Prelogar’s argument rests on the idea that federal law is, as the Constitution states, the “supreme law of the land.” Yet throughout its history, the Supreme Court has shielded states from being sued directly. States are said to have “sovereign immunity” unless Congress has acted to waive it.

After the Civil War, however, the Reconstruction Congress passed the Civil Rights Act of 1871, which authorized suits in federal court against any person who, acting “under color of” state law, deprives others of their rights protected by the Constitution.

Typically, lawyers rely on this section of the 1871 act to sue state or local officials who are enforcing an unconstitutional law. But in this instance, the abortion rights advocates were not sure who to sue. They could not point to particular state officials or to the unknown private individuals who may sue an abortion doctor. As a fallback, they named state judges who might have to rule on a suit.

But the 5th Circuit Court of Appeals has twice rejected efforts to block the Texas law.

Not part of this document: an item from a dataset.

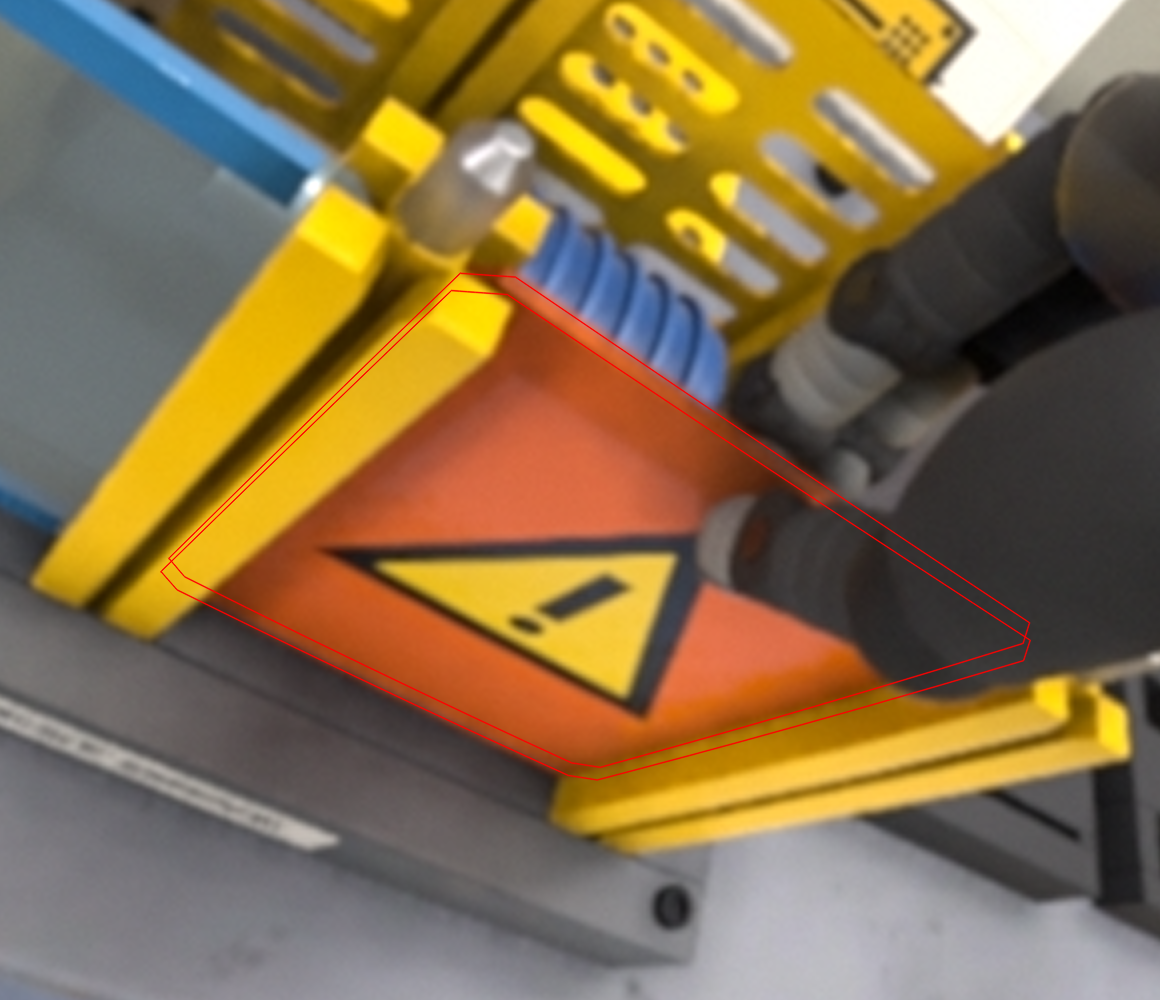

The first appeal to be heard Monday arose from a coalition of abortion providers who sued in July seeking to stop the Texas law. The second comes from the Justice Department, which sued in September, a week after the law took effect.

The Biden administration’s attorney acknowledged that the procedural law is not clearly on her side.

“To be sure, no state has ever attacked the supremacy of federal law through this mechanism before,” Prelogar wrote. “But the novelty of Texas’s unprecedented scheme does not render the federal courts powerless to redress the state’s ongoing violation of the Constitution.”

In response, lawyers for Texas say the legal battle should be fought first in state courts. If abortion doctors are sued for violating S.B. 8, they can defend themselves by asserting that the state law violates Roe vs. Wade and is thereby unconstitutional, Texas Atty. Gen. Ken Paxton argued in his brief.

“The Constitution does not guarantee pre-enforcement review of state (or federal) laws in federal court. And there is nothing unprecedented about vindicating constitutional rights as a state-court defendant,” he wrote.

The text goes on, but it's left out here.